Robotics is an interdisciplinary field that integrates computer science and engineering. Robotics involves design, construction, operation, and use of robots. The goal of robotics is to design machines that can help and assist humans. Robotics integrates fields of mechanical engineering, electrical engineering, information engineering, mechatronics, electronics, bioengineering, computer engineering, control engineering, software engineering, mathematics, among others. Robots can be used in many situations for many purposes, but today many are used in dangerous environments (including inspection of radioactive materials, bomb detection and deactivation), manufacturing processes, or where humans cannot survive (e.g. in space, underwater, in high heat, and clean up and containment of hazardous materials and radiation). Industry 4.0 needs robotic applications, which involve issues such as non-linear control.
Natural Language Processing:
Natural language processing (NLP) is a subfield of linguistics, computer science, and artificial intelligence concerned with the interactions between computers and human language, in particular how to program computers to process and analyze large amounts of natural language data.

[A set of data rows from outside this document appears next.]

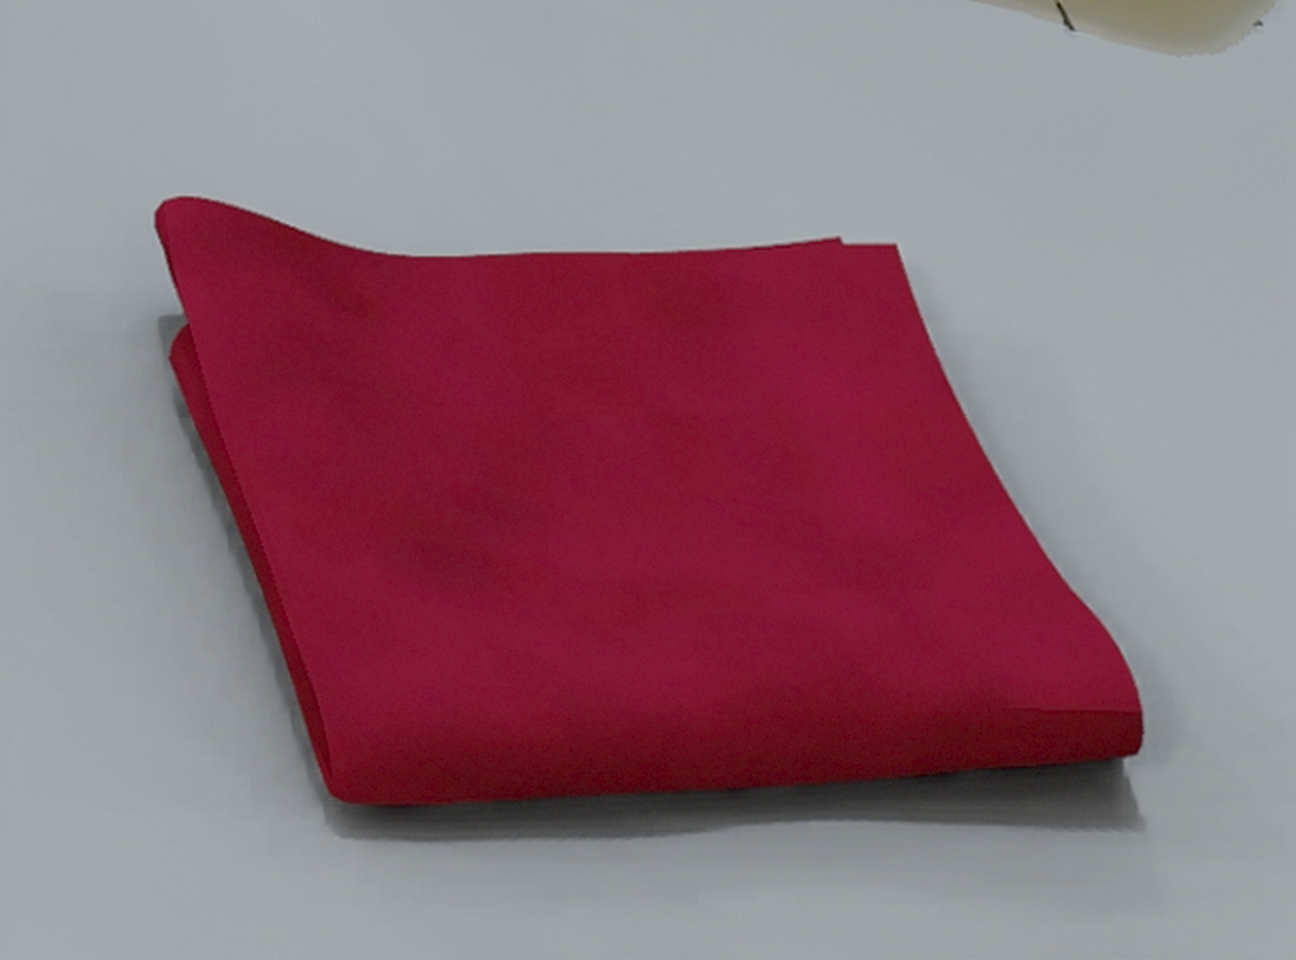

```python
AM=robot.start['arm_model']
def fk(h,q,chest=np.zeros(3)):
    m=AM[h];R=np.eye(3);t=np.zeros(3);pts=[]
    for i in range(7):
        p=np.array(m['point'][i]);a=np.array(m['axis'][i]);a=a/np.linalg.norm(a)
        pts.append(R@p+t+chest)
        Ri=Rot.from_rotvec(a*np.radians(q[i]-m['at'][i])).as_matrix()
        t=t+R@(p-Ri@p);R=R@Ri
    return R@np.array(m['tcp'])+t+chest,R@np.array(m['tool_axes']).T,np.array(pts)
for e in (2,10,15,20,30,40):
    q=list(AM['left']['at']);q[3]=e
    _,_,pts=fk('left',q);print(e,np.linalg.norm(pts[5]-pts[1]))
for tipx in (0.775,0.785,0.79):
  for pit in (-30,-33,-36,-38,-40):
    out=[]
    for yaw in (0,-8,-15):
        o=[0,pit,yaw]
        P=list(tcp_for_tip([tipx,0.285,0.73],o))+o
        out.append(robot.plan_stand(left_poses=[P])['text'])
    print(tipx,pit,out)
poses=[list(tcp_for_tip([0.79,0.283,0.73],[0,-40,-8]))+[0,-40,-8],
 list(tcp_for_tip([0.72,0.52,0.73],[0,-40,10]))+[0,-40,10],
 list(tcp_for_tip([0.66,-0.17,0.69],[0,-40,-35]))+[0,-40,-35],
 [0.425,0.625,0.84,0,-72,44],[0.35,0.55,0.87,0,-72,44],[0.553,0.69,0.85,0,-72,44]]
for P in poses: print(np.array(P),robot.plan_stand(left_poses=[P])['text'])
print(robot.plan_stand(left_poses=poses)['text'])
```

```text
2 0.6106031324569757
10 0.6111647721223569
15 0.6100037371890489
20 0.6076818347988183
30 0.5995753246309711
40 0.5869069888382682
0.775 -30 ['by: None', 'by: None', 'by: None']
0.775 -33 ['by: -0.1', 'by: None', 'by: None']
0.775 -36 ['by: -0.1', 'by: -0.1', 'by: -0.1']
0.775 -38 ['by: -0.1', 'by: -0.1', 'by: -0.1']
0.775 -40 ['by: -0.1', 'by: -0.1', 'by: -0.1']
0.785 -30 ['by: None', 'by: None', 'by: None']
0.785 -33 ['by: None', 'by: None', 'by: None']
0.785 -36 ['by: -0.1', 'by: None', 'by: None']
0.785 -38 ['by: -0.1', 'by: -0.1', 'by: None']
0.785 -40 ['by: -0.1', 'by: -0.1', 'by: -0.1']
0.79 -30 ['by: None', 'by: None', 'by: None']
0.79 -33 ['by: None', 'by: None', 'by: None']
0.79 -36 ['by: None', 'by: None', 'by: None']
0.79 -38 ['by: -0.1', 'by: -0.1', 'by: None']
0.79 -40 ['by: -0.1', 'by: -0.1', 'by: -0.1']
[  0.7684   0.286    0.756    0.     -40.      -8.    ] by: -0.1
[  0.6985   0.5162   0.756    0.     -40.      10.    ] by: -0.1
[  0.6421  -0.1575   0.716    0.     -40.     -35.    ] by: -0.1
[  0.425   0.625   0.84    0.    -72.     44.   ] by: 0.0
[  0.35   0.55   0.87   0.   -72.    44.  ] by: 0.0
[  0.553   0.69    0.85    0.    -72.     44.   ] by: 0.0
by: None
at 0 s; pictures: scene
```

The goal is a computer capable of "understanding" the contents of documents, including the contextual nuances of the language within them. The technology can then accurately extract information and insights contained in the documents as well as categorize and organize the documents themselves. In this digital era, sentiment analysis can check users' reactions towards the products they use and feedback to affect the design and production of these products.
Artificial intelligence (AI) is a wide-ranging branch of computer science concerned with building smart machines capable of performing tasks that typically require human intelligence. It combines computer science and robust datasets, to enable problem-solving. It also encompasses sub-fields of machine learning and deep learning, which are frequently mentioned in conjunction with artificial intelligence. These methods are comprised of AI algorithms which seek to create expert systems which make predictions or classifications based on input data.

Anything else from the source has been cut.